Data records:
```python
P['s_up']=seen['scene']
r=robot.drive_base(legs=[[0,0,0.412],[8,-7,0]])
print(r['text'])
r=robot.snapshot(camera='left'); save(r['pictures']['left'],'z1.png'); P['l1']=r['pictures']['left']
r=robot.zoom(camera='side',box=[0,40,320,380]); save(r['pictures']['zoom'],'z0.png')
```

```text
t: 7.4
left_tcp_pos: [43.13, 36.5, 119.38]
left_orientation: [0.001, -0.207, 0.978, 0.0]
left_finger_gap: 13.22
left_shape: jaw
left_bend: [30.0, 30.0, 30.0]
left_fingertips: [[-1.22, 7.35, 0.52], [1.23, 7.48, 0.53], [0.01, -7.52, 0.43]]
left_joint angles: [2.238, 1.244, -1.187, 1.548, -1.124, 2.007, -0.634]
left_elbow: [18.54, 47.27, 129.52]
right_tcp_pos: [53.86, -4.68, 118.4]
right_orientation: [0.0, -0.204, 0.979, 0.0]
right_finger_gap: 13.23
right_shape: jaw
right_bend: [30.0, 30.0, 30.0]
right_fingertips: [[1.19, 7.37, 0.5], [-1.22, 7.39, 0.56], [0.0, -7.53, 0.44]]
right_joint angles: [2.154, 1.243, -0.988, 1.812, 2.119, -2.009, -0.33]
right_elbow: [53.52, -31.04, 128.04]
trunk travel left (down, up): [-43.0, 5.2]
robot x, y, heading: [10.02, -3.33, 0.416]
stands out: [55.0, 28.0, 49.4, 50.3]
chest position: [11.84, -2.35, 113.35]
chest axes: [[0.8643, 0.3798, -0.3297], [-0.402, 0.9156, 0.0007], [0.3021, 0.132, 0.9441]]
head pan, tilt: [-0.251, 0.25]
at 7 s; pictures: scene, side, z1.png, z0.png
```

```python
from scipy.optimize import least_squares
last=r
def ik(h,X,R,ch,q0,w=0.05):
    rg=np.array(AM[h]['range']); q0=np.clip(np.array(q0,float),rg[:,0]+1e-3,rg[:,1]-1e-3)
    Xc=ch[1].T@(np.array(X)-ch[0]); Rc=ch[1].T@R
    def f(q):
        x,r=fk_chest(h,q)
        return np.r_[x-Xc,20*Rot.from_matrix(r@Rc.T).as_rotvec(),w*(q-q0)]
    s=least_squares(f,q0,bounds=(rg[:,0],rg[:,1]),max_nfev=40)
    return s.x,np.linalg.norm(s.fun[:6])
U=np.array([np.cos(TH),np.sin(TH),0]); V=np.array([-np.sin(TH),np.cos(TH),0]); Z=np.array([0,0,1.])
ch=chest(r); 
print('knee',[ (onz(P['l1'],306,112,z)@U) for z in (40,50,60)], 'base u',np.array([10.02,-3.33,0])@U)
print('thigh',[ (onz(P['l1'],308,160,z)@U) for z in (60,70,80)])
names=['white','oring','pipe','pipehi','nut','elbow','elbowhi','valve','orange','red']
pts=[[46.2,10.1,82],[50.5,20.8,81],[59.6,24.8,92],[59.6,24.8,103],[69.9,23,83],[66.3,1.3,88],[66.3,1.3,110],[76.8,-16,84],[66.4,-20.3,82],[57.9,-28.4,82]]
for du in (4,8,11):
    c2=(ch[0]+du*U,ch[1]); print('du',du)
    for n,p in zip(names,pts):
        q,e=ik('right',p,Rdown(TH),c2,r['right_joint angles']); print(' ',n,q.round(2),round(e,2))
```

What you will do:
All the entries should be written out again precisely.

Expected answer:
```python
P['s_up']=seen['scene']
r=robot.drive_base(legs=[[0,0,0.412],[8,-7,0]])
print(r['text'])
r=robot.snapshot(camera='left'); save(r['pictures']['left'],'z1.png'); P['l1']=r['pictures']['left']
r=robot.zoom(camera='side',box=[0,40,320,380]); save(r['pictures']['zoom'],'z0.png')
```

```text
t: 7.4
left_tcp_pos: [43.13, 36.5, 119.38]
left_orientation: [0.001, -0.207, 0.978, 0.0]
left_finger_gap: 13.22
left_shape: jaw
left_bend: [30.0, 30.0, 30.0]
left_fingertips: [[-1.22, 7.35, 0.52], [1.23, 7.48, 0.53], [0.01, -7.52, 0.43]]
left_joint angles: [2.238, 1.244, -1.187, 1.548, -1.124, 2.007, -0.634]
left_elbow: [18.54, 47.27, 129.52]
right_tcp_pos: [53.86, -4.68, 118.4]
right_orientation: [0.0, -0.204, 0.979, 0.0]
right_finger_gap: 13.23
right_shape: jaw
right_bend: [30.0, 30.0, 30.0]
right_fingertips: [[1.19, 7.37, 0.5], [-1.22, 7.39, 0.56], [0.0, -7.53, 0.44]]
right_joint angles: [2.154, 1.243, -0.988, 1.812, 2.119, -2.009, -0.33]
right_elbow: [53.52, -31.04, 128.04]
trunk travel left (down, up): [-43.0, 5.2]
robot x, y, heading: [10.02, -3.33, 0.416]
stands out: [55.0, 28.0, 49.4, 50.3]
chest position: [11.84, -2.35, 113.35]
chest axes: [[0.8643, 0.3798, -0.3297], [-0.402, 0.9156, 0.0007], [0.3021, 0.132, 0.9441]]
head pan, tilt: [-0.251, 0.25]
at 7 s; pictures: scene, side, z1.png, z0.png
```

```python
from scipy.optimize import least_squares
last=r
def ik(h,X,R,ch,q0,w=0.05):
    rg=np.array(AM[h]['range']); q0=np.clip(np.array(q0,float),rg[:,0]+1e-3,rg[:,1]-1e-3)
    Xc=ch[1].T@(np.array(X)-ch[0]); Rc=ch[1].T@R
    def f(q):
        x,r=fk_chest(h,q)
        return np.r_[x-Xc,20*Rot.from_matrix(r@Rc.T).as_rotvec(),w*(q-q0)]
    s=least_squares(f,q0,bounds=(rg[:,0],rg[:,1]),max_nfev=40)
    return s.x,np.linalg.norm(s.fun[:6])
U=np.array([np.cos(TH),np.sin(TH),0]); V=np.array([-np.sin(TH),np.cos(TH),0]); Z=np.array([0,0,1.])
ch=chest(r); 
print('knee',[ (onz(P['l1'],306,112,z)@U) for z in (40,50,60)], 'base u',np.array([10.02,-3.33,0])@U)
print('thigh',[ (onz(P['l1'],308,160,z)@U) for z in (60,70,80)])
names=['white','oring','pipe','pipehi','nut','elbow','elbowhi','valve','orange','red']
pts=[[46.2,10.1,82],[50.5,20.8,81],[59.6,24.8,92],[59.6,24.8,103],[69.9,23,83],[66.3,1.3,88],[66.3,1.3,110],[76.8,-16,84],[66.4,-20.3,82],[57.9,-28.4,82]]
for du in (4,8,11):
    c2=(ch[0]+du*U,ch[1]); print('du',du)
    for n,p in zip(names,pts):
        q,e=ik('right',p,Rdown(TH),c2,r['right_joint angles']); print(' ',n,q.round(2),round(e,2))
```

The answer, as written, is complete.